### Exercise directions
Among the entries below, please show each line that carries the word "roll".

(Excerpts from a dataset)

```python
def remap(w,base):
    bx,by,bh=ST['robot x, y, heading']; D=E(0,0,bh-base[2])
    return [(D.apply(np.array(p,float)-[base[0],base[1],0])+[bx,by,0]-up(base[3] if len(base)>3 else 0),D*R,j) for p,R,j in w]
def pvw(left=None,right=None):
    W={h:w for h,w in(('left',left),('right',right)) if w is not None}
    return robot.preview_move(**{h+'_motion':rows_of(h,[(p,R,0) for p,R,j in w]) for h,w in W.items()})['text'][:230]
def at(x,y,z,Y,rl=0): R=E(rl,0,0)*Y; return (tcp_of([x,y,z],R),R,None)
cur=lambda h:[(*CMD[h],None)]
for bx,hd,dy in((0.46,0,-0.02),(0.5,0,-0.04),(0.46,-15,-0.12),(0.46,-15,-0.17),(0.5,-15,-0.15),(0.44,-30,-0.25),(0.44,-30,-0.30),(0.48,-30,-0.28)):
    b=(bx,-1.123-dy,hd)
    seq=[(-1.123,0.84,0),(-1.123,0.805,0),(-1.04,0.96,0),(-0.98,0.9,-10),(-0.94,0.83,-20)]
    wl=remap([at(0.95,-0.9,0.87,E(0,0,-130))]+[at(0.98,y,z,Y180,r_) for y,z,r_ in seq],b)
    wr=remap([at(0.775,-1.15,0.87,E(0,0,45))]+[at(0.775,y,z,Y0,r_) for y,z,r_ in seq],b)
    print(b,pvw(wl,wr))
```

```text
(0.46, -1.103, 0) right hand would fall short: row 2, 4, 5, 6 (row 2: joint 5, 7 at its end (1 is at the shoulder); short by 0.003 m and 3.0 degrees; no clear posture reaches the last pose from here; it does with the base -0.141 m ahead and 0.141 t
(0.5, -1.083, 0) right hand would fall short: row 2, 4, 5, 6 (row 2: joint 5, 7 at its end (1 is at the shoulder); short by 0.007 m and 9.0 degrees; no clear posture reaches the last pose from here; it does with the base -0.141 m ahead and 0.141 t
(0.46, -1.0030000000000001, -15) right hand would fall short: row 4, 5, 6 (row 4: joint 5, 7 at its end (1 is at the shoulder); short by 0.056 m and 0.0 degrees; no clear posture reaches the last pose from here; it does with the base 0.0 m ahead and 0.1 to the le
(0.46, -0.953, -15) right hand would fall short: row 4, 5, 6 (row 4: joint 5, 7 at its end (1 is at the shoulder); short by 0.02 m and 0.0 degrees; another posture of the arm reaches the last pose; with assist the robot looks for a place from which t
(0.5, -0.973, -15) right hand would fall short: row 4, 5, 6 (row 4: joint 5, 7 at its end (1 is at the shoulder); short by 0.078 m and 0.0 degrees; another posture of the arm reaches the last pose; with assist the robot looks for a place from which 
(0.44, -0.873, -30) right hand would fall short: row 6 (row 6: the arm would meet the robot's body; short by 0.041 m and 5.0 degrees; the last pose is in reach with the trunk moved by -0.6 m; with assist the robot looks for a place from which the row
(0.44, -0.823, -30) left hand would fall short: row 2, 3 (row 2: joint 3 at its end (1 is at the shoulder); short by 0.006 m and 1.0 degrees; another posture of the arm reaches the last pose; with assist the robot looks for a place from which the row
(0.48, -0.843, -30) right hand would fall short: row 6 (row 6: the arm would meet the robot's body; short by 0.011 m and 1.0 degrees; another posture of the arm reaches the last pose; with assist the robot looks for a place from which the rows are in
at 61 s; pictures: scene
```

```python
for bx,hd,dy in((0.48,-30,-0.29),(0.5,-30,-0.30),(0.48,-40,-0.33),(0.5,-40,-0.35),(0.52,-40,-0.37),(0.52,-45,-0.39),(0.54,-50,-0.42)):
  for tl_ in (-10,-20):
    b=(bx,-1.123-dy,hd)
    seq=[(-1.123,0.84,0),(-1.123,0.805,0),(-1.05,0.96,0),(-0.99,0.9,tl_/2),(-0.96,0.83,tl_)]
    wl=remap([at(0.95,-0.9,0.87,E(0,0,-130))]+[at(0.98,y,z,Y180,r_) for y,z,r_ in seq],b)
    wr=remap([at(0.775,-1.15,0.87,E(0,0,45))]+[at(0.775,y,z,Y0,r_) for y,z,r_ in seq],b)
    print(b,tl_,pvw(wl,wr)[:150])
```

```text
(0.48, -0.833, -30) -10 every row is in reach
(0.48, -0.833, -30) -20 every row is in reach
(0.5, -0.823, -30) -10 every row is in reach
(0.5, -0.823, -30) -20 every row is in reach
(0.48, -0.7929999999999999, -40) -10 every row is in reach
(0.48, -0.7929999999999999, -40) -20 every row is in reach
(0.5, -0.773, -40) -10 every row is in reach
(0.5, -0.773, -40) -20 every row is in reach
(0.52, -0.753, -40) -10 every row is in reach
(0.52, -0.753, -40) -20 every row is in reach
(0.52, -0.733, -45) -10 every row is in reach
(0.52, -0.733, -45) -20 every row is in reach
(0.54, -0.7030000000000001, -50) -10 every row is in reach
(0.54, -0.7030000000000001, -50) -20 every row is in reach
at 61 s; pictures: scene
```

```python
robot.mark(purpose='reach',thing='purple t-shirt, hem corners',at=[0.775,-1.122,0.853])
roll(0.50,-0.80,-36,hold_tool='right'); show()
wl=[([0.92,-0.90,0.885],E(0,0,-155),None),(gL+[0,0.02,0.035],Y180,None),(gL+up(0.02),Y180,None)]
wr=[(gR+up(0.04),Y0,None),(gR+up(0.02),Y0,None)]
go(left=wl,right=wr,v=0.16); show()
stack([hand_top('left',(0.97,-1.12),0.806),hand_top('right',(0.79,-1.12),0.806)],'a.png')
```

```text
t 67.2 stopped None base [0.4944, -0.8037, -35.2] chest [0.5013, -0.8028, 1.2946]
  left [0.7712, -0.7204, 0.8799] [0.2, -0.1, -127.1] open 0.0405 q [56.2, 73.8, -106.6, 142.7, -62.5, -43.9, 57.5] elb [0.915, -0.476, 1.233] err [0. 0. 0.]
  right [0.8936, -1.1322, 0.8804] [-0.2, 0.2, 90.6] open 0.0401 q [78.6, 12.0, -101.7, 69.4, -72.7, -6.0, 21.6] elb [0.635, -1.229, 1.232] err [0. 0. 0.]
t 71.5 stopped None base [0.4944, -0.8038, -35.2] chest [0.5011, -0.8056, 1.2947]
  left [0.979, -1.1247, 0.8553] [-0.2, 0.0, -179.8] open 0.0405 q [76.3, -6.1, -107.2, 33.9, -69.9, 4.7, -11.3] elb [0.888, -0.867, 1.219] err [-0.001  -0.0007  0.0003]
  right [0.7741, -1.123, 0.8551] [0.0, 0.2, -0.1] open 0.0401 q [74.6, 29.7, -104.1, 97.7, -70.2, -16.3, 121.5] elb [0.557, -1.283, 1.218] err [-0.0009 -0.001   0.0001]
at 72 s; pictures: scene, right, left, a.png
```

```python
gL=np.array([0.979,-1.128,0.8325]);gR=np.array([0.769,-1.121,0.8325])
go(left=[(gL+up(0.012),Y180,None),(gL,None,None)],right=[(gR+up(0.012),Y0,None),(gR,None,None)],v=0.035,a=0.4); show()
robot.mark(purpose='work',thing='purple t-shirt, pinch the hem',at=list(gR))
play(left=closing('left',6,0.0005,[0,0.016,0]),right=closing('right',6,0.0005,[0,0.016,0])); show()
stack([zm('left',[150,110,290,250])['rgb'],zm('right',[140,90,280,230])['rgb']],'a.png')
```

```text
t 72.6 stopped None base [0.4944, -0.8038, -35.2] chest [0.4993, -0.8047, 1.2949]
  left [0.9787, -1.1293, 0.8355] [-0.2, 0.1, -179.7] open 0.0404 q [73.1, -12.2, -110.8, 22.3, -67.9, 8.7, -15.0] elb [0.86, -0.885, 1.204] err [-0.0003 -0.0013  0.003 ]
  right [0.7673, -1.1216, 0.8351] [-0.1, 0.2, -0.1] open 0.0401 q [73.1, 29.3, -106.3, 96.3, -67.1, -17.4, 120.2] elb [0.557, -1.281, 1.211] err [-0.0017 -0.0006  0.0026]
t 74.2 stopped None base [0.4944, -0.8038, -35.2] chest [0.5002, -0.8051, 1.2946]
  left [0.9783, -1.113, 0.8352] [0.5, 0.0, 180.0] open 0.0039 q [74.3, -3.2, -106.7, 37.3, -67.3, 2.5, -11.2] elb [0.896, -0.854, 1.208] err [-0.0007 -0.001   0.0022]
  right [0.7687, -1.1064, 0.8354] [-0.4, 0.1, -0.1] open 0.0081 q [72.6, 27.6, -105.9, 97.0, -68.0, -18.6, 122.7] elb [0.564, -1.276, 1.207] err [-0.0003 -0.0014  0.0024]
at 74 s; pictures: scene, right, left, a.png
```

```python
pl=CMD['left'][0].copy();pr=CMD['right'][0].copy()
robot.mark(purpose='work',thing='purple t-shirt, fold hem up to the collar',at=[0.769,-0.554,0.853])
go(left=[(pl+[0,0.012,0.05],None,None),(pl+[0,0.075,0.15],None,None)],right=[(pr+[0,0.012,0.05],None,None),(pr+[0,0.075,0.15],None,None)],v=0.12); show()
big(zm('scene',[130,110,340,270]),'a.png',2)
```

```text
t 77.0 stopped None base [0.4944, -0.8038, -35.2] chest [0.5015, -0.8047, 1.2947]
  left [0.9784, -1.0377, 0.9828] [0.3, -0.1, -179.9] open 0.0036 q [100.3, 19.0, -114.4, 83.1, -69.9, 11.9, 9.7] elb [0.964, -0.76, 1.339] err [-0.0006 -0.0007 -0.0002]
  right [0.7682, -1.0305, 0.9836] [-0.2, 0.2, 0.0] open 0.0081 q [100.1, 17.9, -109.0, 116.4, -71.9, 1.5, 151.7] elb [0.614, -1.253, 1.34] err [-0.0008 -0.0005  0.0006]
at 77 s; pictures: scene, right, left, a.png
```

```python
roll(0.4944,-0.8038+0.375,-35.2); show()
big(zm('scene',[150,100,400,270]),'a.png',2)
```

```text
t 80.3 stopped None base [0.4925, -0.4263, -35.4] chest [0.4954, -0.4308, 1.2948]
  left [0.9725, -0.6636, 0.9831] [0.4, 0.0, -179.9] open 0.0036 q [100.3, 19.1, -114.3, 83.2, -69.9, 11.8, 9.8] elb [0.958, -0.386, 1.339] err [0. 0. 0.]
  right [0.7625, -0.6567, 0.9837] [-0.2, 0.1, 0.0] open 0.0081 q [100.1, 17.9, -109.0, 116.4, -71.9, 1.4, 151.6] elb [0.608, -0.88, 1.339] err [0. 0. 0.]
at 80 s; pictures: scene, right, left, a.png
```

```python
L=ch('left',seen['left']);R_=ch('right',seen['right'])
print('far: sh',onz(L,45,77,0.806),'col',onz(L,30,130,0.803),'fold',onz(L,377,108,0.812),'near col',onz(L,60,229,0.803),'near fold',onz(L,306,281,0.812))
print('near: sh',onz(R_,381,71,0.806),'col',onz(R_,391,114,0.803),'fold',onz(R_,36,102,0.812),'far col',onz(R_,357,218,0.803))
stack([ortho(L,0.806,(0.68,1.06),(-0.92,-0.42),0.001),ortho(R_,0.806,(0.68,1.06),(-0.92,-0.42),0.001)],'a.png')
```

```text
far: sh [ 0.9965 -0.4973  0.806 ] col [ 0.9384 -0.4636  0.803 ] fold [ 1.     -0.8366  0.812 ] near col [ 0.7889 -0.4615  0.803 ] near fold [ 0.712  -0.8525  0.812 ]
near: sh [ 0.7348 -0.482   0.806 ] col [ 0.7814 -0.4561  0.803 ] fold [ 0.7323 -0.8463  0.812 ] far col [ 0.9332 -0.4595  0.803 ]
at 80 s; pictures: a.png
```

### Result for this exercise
roll(0.50,-0.80,-36,hold_tool='right'); show()
roll(0.4944,-0.8038+0.375,-35.2); show()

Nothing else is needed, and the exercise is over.